By Hollie McKay, ,
Published April 13, 2016
British beauty Jane Seymour got her big break starring alongside Roger Moore as Bond girl "Solitaire" in "Live and Let Die" at the tender age of 20.
"My Bond character was meant to look like a virgin, I don't think they do that very often," Seymour told FOX411's Pop Tarts column on the occasion of the Bond franchise's upcoming 50th anniversary. "Usually they are looking for someone exotic, different, beautiful, someone that is a nemesis or a lover for (Bond). There is always a twist to it, there is always something exotic about a Bond girl."
Seymour was still very new to the entertainment industry when she scooped the coveted role in 1973, and says now it ultimately became the high point of her Hollywood career.
"Being in that film I was just 20 and starting out, so it was a huge deal. I had a career afterwards, but I have never done anything remotely like that since then. I had to go back to what I knew and what I do which is more practical stuff," she continued. "And this was the first Roger Moore Bond film, and it was big shoes to climb into after Sean Connery. I was watching Roger deal with that, but I was very new to acting so I realized I had a lot to learn."
Seymour says for those lucky few actresses chosen to be a Bond girl,the role brings with it the bonus of a sisterhood-type bond long after production wraps.

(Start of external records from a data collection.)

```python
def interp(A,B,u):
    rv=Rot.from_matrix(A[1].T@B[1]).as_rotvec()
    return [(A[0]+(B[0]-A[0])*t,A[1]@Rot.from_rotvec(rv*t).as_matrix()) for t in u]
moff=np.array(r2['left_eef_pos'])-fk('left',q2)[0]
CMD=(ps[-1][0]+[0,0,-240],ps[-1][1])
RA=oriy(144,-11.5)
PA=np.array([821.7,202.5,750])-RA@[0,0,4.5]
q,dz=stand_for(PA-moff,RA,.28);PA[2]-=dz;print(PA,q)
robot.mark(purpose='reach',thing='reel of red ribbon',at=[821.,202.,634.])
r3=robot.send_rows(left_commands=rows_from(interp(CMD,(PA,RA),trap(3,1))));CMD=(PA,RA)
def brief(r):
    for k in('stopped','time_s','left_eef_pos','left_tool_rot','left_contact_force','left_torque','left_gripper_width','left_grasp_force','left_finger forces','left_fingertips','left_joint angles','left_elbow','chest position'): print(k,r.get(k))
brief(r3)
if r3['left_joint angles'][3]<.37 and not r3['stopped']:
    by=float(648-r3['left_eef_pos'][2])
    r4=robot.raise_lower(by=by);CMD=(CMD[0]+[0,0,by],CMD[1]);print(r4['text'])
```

"It's interesting that whenever I meet some of the other Bond girls, I always have something in common, and it is an interesting sorority. We all share about our Bonds," she laughed. "'Did your Bond do that?' 'Yes mine did!' So it is quite funny conversations. We may as well be in high school."
The memories the graceful screen star has from making "Live and Let Die" are enough to make up a film of its own, from crazy stunts to seeing parts of the world that were more like a fantastical dream.
"The very first day I went on-set in New Orleans, just seeing the funeral procession, and going to the bayous and ... there were huge stunts happening, huge crocodiles jumping over wedding cakes, I don't even know where to begin," she recalled affectionately. "It was larger than anything you could imagine. In those days, the Bond films were the big action franchise. Now, there are quite a few action franchises... In my era, the (locations) were always exotic and took you into another world, the films were tongue-in-cheek. They were humorous and not just hard action."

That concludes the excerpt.